Le prochain chapitre de la saga de l’AVS s’ouvre sur un terrain délicat: d’un côté, les veuves, de l’autre, les couples mariés. Avec une possible redistribution des prestations en jeu, soit réduire les rentes des veuves pour améliorer celles des couples.
La commission des affaires sociales du Conseil national planche sur un projet qui mêlerait deux réformes distinctes. D’un côté, le Conseil fédéral souhaite réduire sensiblement les rentes de survivants afin d’économiser plusieurs centaines de millions de francs par an. A l’avenir, les veuves ne devraient plus toucher de rente à vie.
De l’autre, le Centre veut abolir ce qu’il considère comme une pénalité de mariage: actuellement, un couple marié ne peut percevoir au maximum que 150% d’une rente AVS, soit 3780 francs par mois. Les concubins, eux, peuvent recevoir deux rentes pleines, soit jusqu’à 5040 francs au total. Le parti entend corriger cette inégalité par une initiative populaire.
L'UDC troque les veuves contre les mariés
Ce vendredi 23 mai, la commission examinera l’idée de fusionner ces deux dossiers dans un contre-projet à l’initiative du Centre. L’idée vient de l’UDC. Son président, Marcel Dettling, a déjà indiqué à Blick qu’il n’accepterait une réduction des rentes de veuves qu’en échange d’une hausse des rentes pour les couples mariés.
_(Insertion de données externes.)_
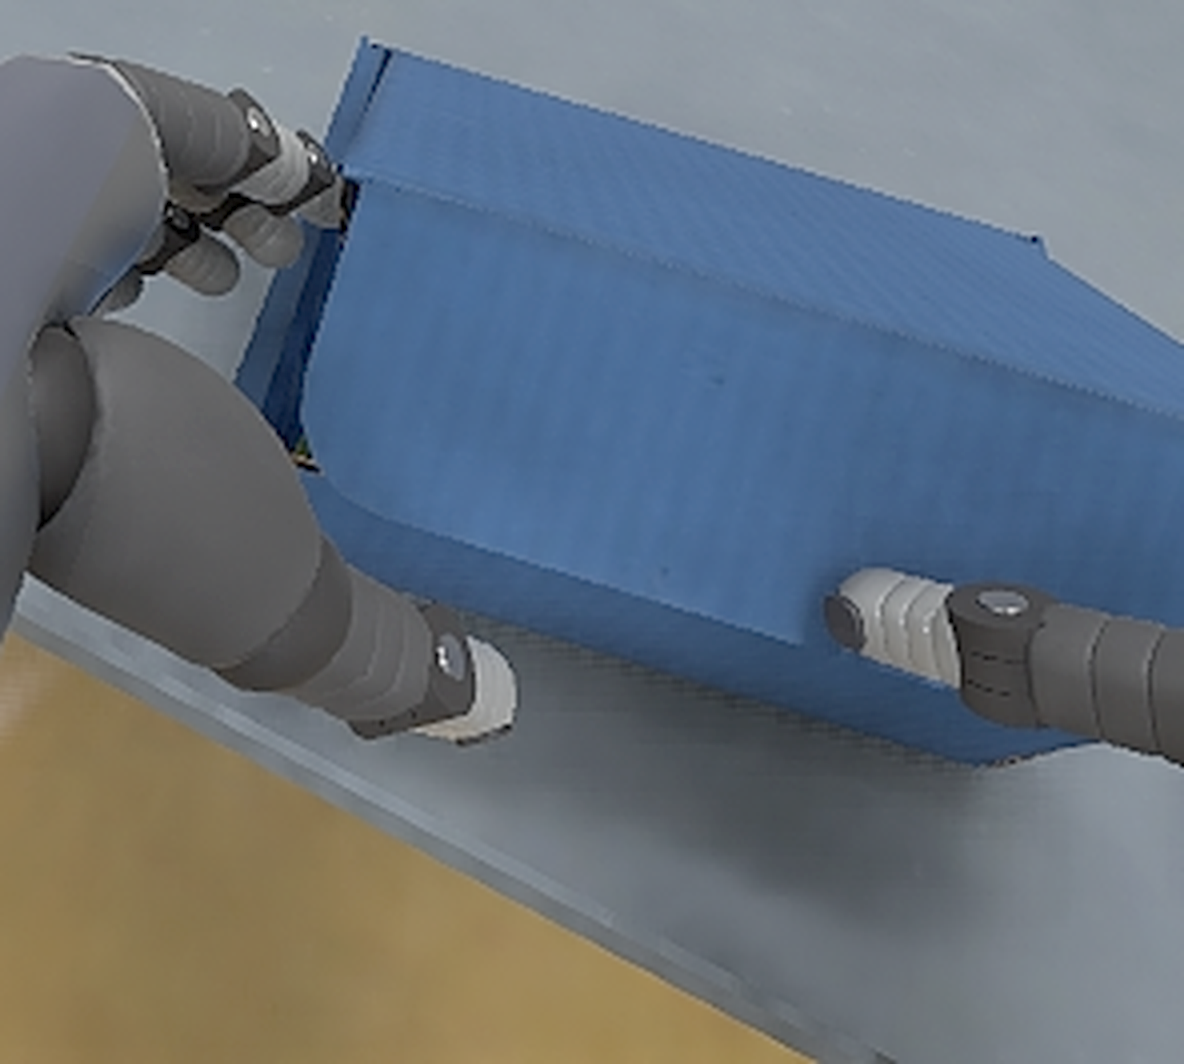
Thomas Aeschi, chef du groupe UDC, défendra cette position devant la commission. Le plafond des rentes pour couples mariés passerait de 150% à 175%, en contrepartie d’un plafonnement des rentes de veuves et de la suppression des rentes pour enfants versées à des parents âgés. «S’il n’y a pas de contre-projet, je soutiendrai l’initiative du Centre», prévient Thomas Aeschi.
Une politique «antisociale»
La gauche rejette catégoriquement cette approche. «L’UDC veut augmenter les rentes des couples sur le dos des veuves», accuse Mattea Meyer, coprésidente du PS. «Jamais nous ne soutiendrons une politique aussi antisociale.» Elle se dit néanmoins prête à discuter d’un relèvement du plafond pour les couples mariés, à condition de supprimer certains avantages comme l’exonération de cotisations pour les conjoints sans activité professionnelle.
Le PLR défend quant à lui une rente individuelle indépendante de l’état civil. Une idée qui reste sans majorité, mais le parti se dit ouvert à des ajustements pragmatiques. «Nous pourrions accepter un plafond à 165%, à condition que le projet soit neutre pour les finances publiques, avance le conseiller national Andri Silberschmidt. Il faut un équilibre. Si nous développons des prestations d'un côté, nous devons compenser ailleurs.» Il propose notamment de supprimer certains suppléments, comme ceux pour les veuves et veufs.
Alliances encore floues
Un accord entre l’UDC et le PLR donnerait 12 voix sur 25 à la commission. Il en manquerait donc une pour former une majorité. Elle pourrait venir du Parti vert’libéral. Patrick Hässig se dit favorable à un contre-projet à condition qu’il soit budgétairement neutre et équitable pour les générations futures. «Le plafond, s'il doit être relevé, ne devrait pas l'être d'un seul coup, mais par étapes.» Il est convaincu qu'une telle solution constituerait une alternative solide à l’initiative du Centre.
Un autre scénario envisage une alliance entre le PLR, le PS et les Vert’libéraux. Mais les lignes de fracture sont nombreuses, et les compromis radicaux semblent hors de portée. A ce stade, il est encore impossible de dire si un contre-projet verra le jour, ni sous quelle forme.
Pendant ce temps, le Centre reste campé sur sa position. «Nous n’entrerons pas en matière sur un contre-projet qui oppose veuves et couples mariés», tranche Thomas Rechsteiner, conseiller national. Pour lui, les deux projets doivent être traités séparément: l’un vise une réforme socialement acceptable des rentes de survivants, l’autre entend corriger une inégalité flagrante entre couples mariés et concubins. «Il s'agit d'éliminer une injustice», conclut-il.